Explanation of Mutual Induction
Electromagnetic induction which is produced in the secondary coil due to the non-uniform flow of current in the primary coil is called mutual induction. It is the production of an electromotive force in a circuit by a change in the current in an adjacent circuit which is linked to the first by the flux lines of a magnetic field.
Explanation: Let us consider two coils P and S. They are kept very close to each other. A battery and a tapping key are connected to the coil P [Figure). It is called the primary coil. A galvanometer is connected to the coil, S. It is called the secondary coil.
Now, if a current is allowed to flow in the primary coil P by pressing the tapping key, then the galvanometer in the secondary coil S will give deflection.
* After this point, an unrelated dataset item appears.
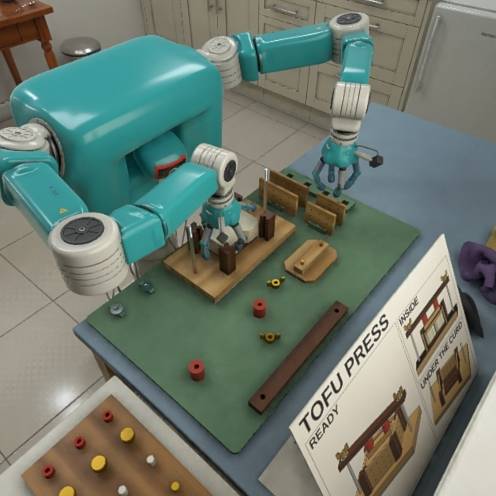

If the circuit is disconnected by releasing the key, then also the galvanometer will show deflection. But this deflection is in the opposite direction to the previous one. The reason for the flow of current in the secondary coil when the circuit in the primary coil is disconnected is described below.
If the tapping key is pressed, the current in the circuit starts increasing from zero to a fixed value. Due to this change of current the magnetic flux in the secondary coil changes: consequently, according to Faraday’s Law, induced electromotive force is produced in the secondary coil. As a result, current flows in the secondary coil. Due to this current, the galvanometer shows deflection. Now, if the tapping key is released, then the circuit becomes disconnected and current in the circuit falls from the constant value to zero. During this time magnetic flux in the secondary coil changes which creates electromotive force. The direction of this electromotive force is opposite to the previous one, so, also the direction of the current. As a result, the galvanometer gives deflection in the opposite direction.